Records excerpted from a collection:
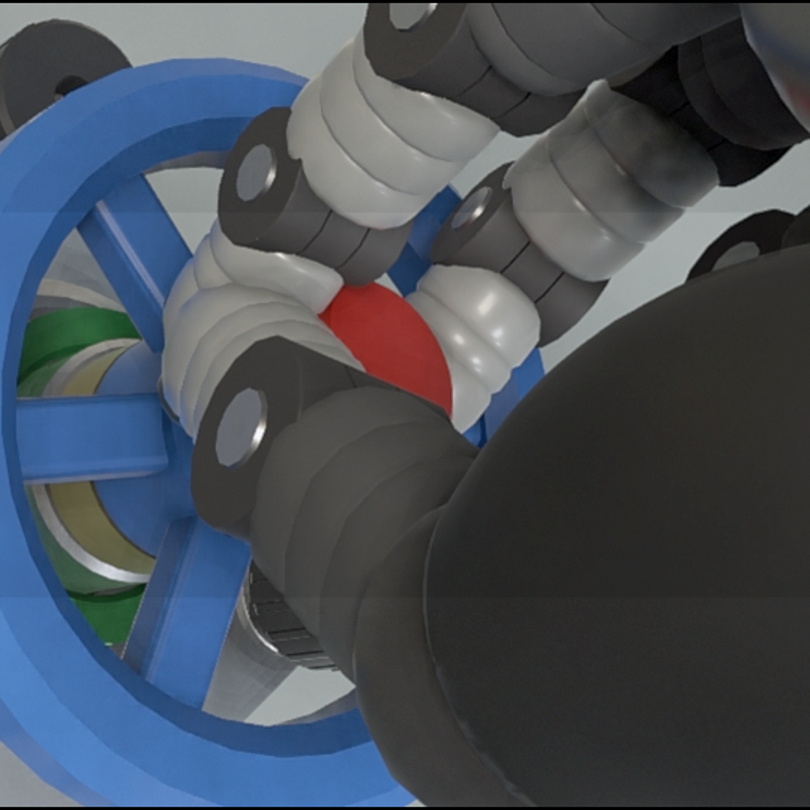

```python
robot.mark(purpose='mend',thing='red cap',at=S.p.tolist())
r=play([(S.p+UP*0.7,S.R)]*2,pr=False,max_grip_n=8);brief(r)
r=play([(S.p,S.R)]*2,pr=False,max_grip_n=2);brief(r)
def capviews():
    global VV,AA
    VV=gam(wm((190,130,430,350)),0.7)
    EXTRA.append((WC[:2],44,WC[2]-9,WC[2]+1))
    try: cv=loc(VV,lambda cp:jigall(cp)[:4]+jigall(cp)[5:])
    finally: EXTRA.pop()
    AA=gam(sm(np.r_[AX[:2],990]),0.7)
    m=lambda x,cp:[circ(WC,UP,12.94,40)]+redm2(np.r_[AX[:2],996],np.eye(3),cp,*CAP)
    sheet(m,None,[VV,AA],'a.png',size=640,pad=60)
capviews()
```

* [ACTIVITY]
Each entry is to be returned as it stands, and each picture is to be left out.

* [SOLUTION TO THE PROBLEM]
```python
robot.mark(purpose='mend',thing='red cap',at=S.p.tolist())
r=play([(S.p+UP*0.7,S.R)]*2,pr=False,max_grip_n=8);brief(r)
r=play([(S.p,S.R)]*2,pr=False,max_grip_n=2);brief(r)
def capviews():
    global VV,AA
    VV=gam(wm((190,130,430,350)),0.7)
    EXTRA.append((WC[:2],44,WC[2]-9,WC[2]+1))
    try: cv=loc(VV,lambda cp:jigall(cp)[:4]+jigall(cp)[5:])
    finally: EXTRA.pop()
    AA=gam(sm(np.r_[AX[:2],990]),0.7)
    m=lambda x,cp:[circ(WC,UP,12.94,40)]+redm2(np.r_[AX[:2],996],np.eye(3),cp,*CAP)
    sheet(m,None,[VV,AA],'a.png',size=640,pad=60)
capviews()
```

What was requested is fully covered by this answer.